Piera passava con abilità e disinvoltura dalla tragedia greca ad Achille Campanile: «È più arduo far ridere che interpretare Clitemnestra». Col suo mentore, Antonio Calenda, recitò Boris Vian, Grass, Genet, Toller, in «Operetta» di Gombrowitz e in «Orestea»; accettò la sfida del Viviani della «Musica dei ciechi», «Madre Coraggio» di Brecht, «Prometeo» di Eschilo» ed «Edipo a Colono» di Cappuccio; fino a «Una indimenticabile serata», da Campanile. Con Cobelli si mise alla prova in D'Annunzio, Goldoni e Shakespeare; con Castri in «Rosmersholm» di Ibsen. Con Sequi in «Berenice» di Racine e «Alcesti» di Euripide. Nella lirica firmò le regie della «Lodoletta» di Mascagni, della «Notte di un nevrastenico» di Rota, della «Voce umana» di Poulenc. In carriera vanta una quarantina di film, diretta dai Taviani in «Sotto il segno dello scorpione»; da Moretti in «Sogni d'oro»; da Ferreri nel «Futuro è donna» (l'altra sua sceneggiatura); dalla Wertmüller e da Bellocchio, guadagnando un David per «L'ora di religione». Poi, Castellani in «Questi fantasmi!»; Tornatore nella «Sconosciuta»; e come segretaria di Andreotti nel «Divo» di Sorrentino (altro David).

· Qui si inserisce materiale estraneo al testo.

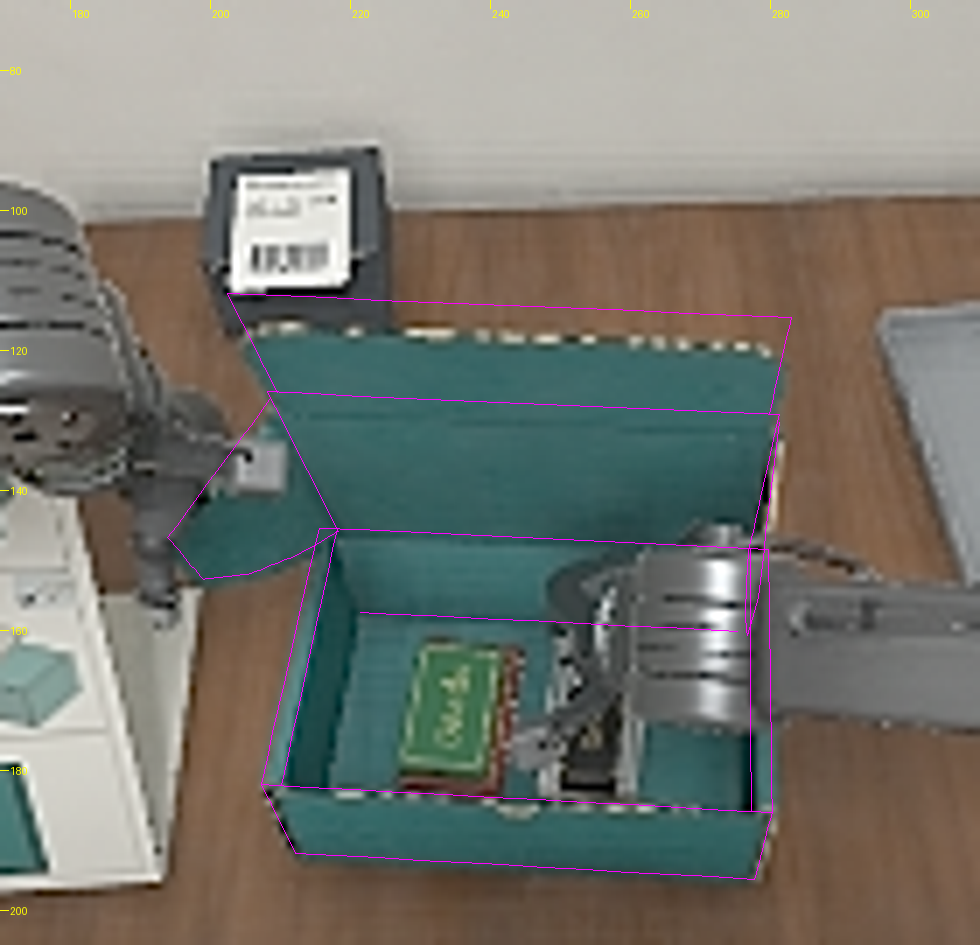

Amava il cinema. Nell'«Estate di Piera», giallo politico scritto con Gianpaolo Simi, concretò in letteratura la passione per Hitchcock e il desiderio di interpretare un commissario. In tv approdò nel '66 con una piccola parte nel «Conte di Montecristo» e si affermò nel «Circolo Pickwick». Mai sposata, amò molti uomini, spesso più giovani di lei. Negli ultimi tempi ironizzava: «Faccio l'aerosol più che l'amore», anche se ho tante fantasie. Senza non ci so stare. Sono cresciuta nell'amore, guardando mia madre che ascoltava le love stories anche quando non erano sue».